Hey everyone!! it has certainly been a while. Life happened…filled with its daily bumps of ups and downs, joy and sadness and everything in-between. Hopefully, this is me being back to what i love doing….writing/speaking my mind 🙂

As i was discussing with a friend yesterday, i had an epiphany..I felt like i have been too hard on myself all the while and this is because i have not been too happy about not being where i am supposed to be (professionally..and maybe personally as well). However, this is where the “conundrum” comes in because if i am not hard on my myself, i am afraid i become complacent and if i am hard on myself, i lose focus of my blessings.

To recap on what has been going on since i stopped writing, 2014 was not a good year for me. I had to make the hardest decision to move to another city (California) and if anyone has had to move without any assurance of what’s to come/no money, they know how difficult it is. I would certainly not go into details, but let’s just say things got difficult and i ended up not going for my graduation (i graduated with a Master’s degree in Economics) and it didn’t feel right…and till today, i kinda don’t really look at graduation photos because it reminds me of  what i missed, which is celebrating i came this far…
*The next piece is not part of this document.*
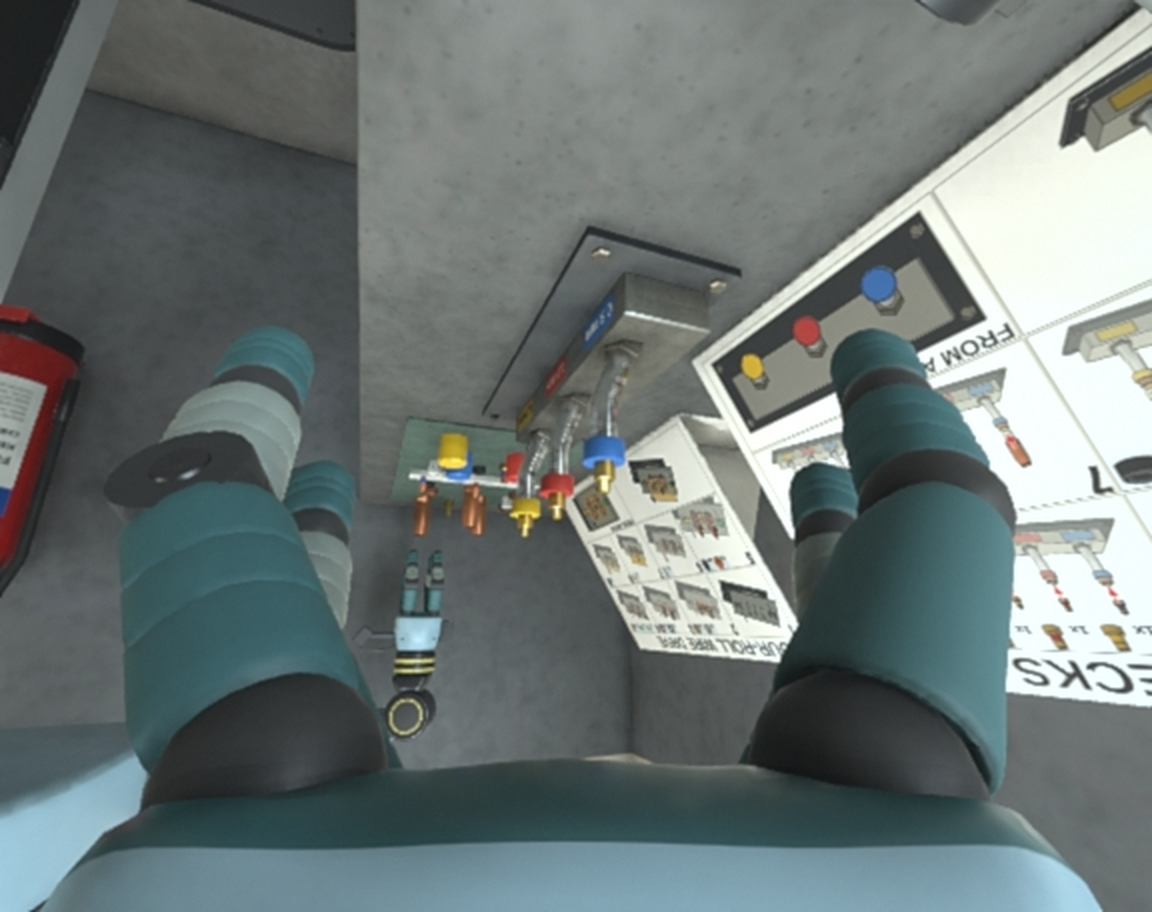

Cut to Jan 2015, i got a job. It was the start of a new / good year for me, at least, i  have some income, without having to rely on anybody..My contract is to end very soon and the realization has hit me once again, that i may be back to year 2014, if i am i not careful (there are other things involved, which i cannot say) but i guess all i can do is to keep working hard, fighting and praying.
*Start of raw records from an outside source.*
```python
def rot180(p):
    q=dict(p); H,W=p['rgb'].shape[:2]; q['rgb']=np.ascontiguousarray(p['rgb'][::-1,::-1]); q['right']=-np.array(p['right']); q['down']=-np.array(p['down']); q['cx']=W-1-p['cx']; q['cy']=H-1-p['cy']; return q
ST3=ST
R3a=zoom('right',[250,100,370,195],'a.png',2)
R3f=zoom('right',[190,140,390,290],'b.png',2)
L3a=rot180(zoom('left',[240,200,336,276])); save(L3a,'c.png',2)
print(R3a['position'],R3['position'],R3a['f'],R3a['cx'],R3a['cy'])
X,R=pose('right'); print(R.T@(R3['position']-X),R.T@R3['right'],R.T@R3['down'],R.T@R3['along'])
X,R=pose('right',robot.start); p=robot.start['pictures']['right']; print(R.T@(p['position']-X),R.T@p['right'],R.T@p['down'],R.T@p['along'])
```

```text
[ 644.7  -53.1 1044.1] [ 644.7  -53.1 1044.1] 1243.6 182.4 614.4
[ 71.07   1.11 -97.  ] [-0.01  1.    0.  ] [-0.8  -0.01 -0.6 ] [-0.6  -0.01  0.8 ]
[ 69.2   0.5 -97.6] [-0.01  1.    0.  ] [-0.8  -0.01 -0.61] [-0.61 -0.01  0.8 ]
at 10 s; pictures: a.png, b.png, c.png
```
I was telling a friend the other day that i know i am progressing but it is at a very, very , very slow pace, which can be infuriating at times. At least i can say, i am at a better place than where i was last year, which is good right?!!

I just thought to keep you updated of what has been going on and why i have not been focused on my blog..i hope i have your forgiveness 🙂

its tough but i know we will all get to where we want to be!!